Other Masks sprung from WOJR’s unbuilt Mask House, a cabin designed for a client seeking a solitary place to grieve in the woods. Through this lens, WOJR created what they call “a range of artifacts that explore the periphery of architectural representation.”

Active Textile

The work of MIT’s Self-Assembly Lab is regularly publicized, whether it is the lab’s self-assembling chair or a rapid 3-D printing method developed with furniture manufacturer Steelcase that allows for super large prints in record time. The lab’s latest foray into active materials, Active Textile, is the culmination of a three-year partnership between lab founder Skylar Tibbits and Steelcase in programmable materials.

Imagine a world where, after buying a pair of pants, a store associate would then heat your clothes until they shrank to the desired fit. Or a high-rise office building where perforations in the shades automatically opened, closed, twisted, or bent to keep the amount of incoming sunlight consistent. In the same way that pine cones open their platelets as humidity swells the wood, the fabric of Active Textile mechanically reacts to light and heat.

The fabric has been treated to open and close in response to heat.

The fabric has been treated to open and close in response to heat (Courtesy the Self-Assembly Lab)

The team thinly shaved materials with different thermal coefficients—the temperatures at which they expand and contract—using a laser to minimize waste, and laminated the layers to form a responsive fabric.

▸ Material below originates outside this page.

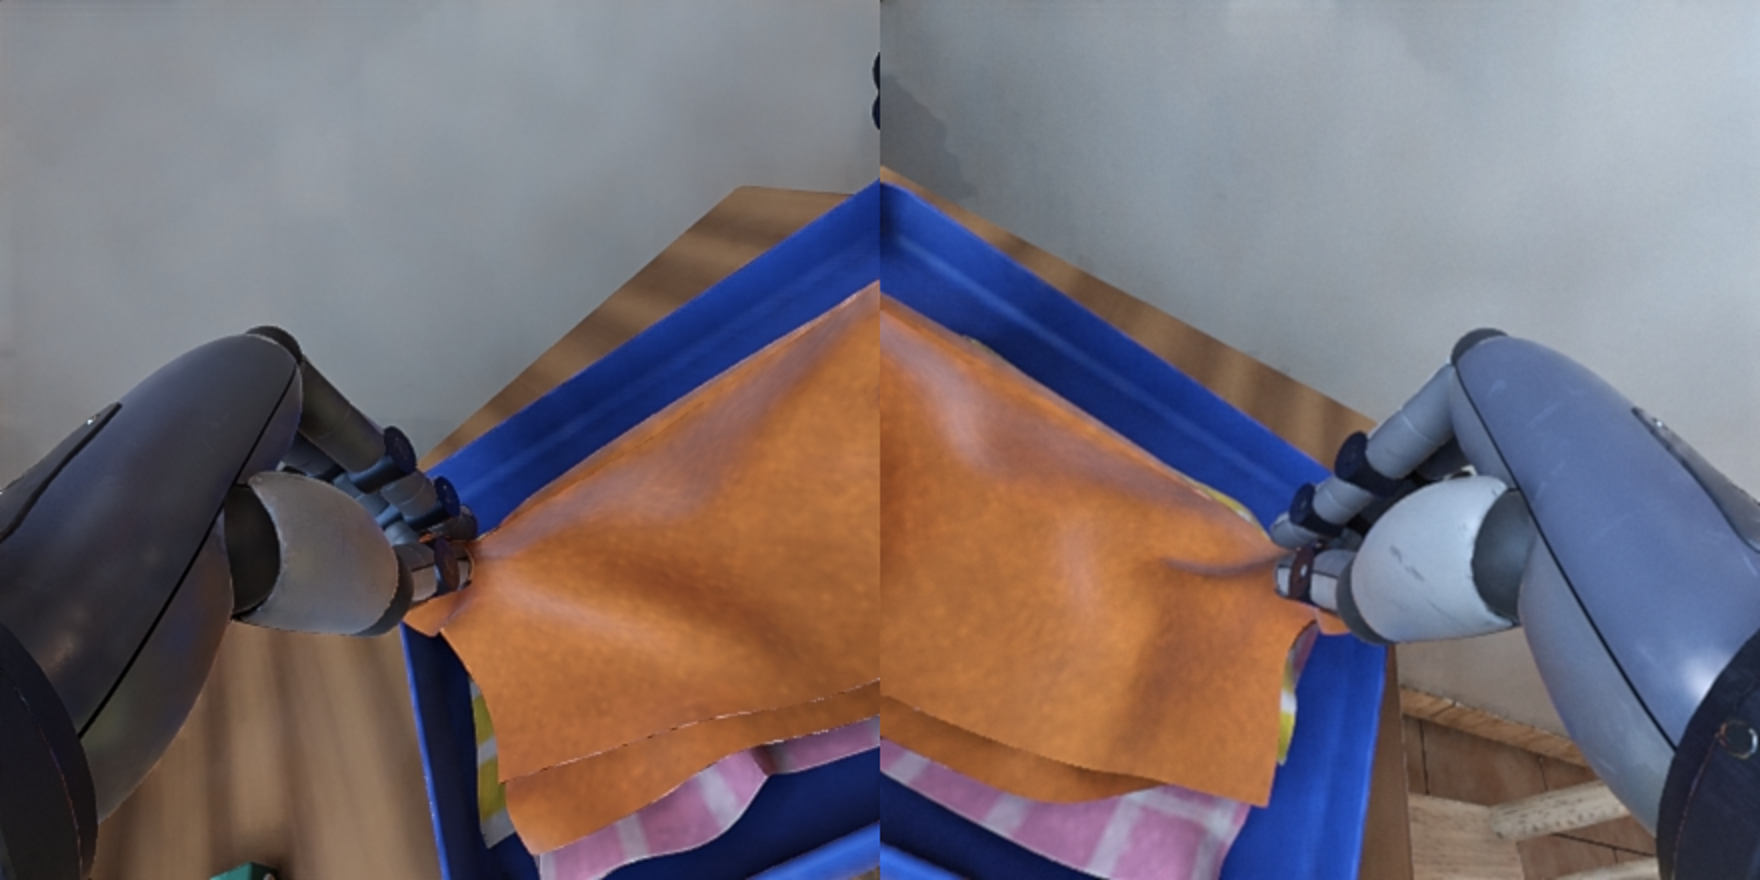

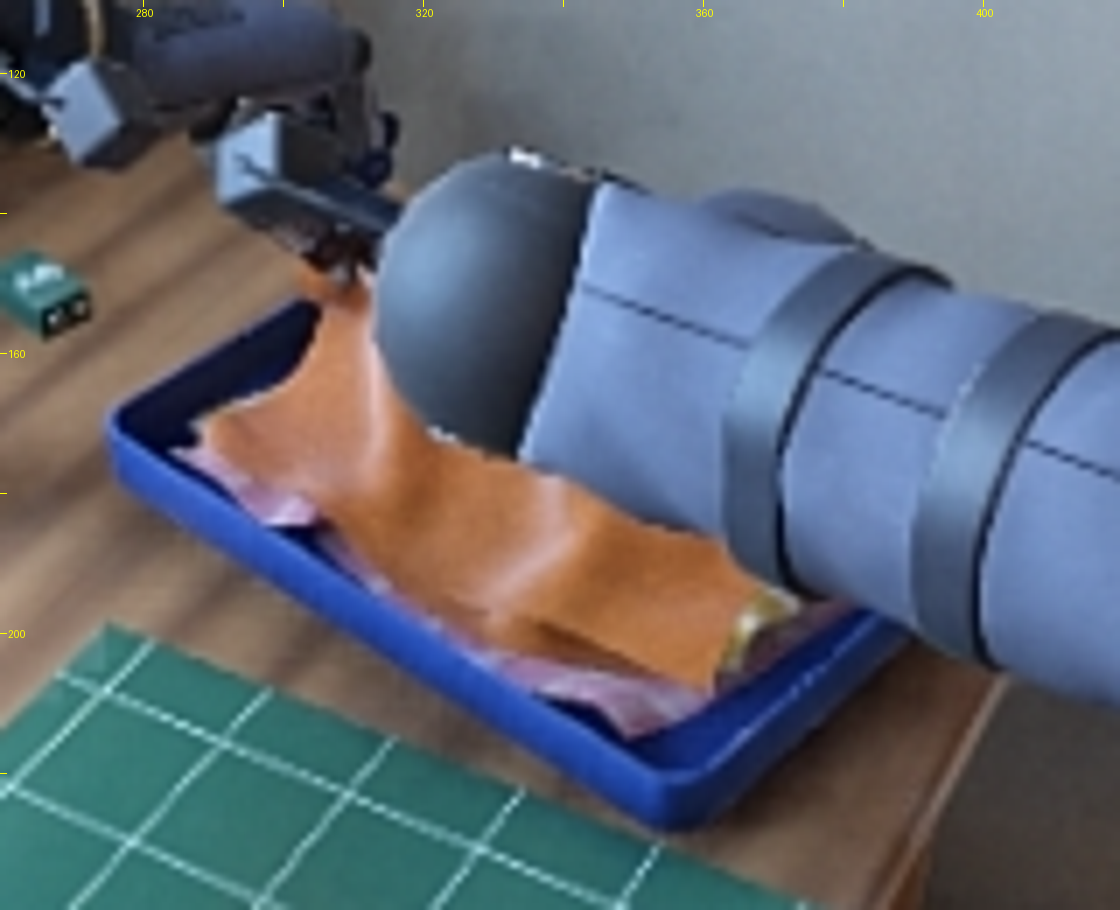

The fabric was stretched between a metal scaffolding. Applied-material designers Designtex digitally printed patterns on both sides; the front was printed to allow the fabric to curl in response to heat, while the back allowed light to shine through.

Active Textile is currently on view at the Cooper Hewitt, Smithsonian Design Museum’s The Senses: Design Beyond Vision exhibition through October 28. The Self-Assembly team is researching more commercial uses for the material, such as in self-adjusting furniture or programmable wall coverings.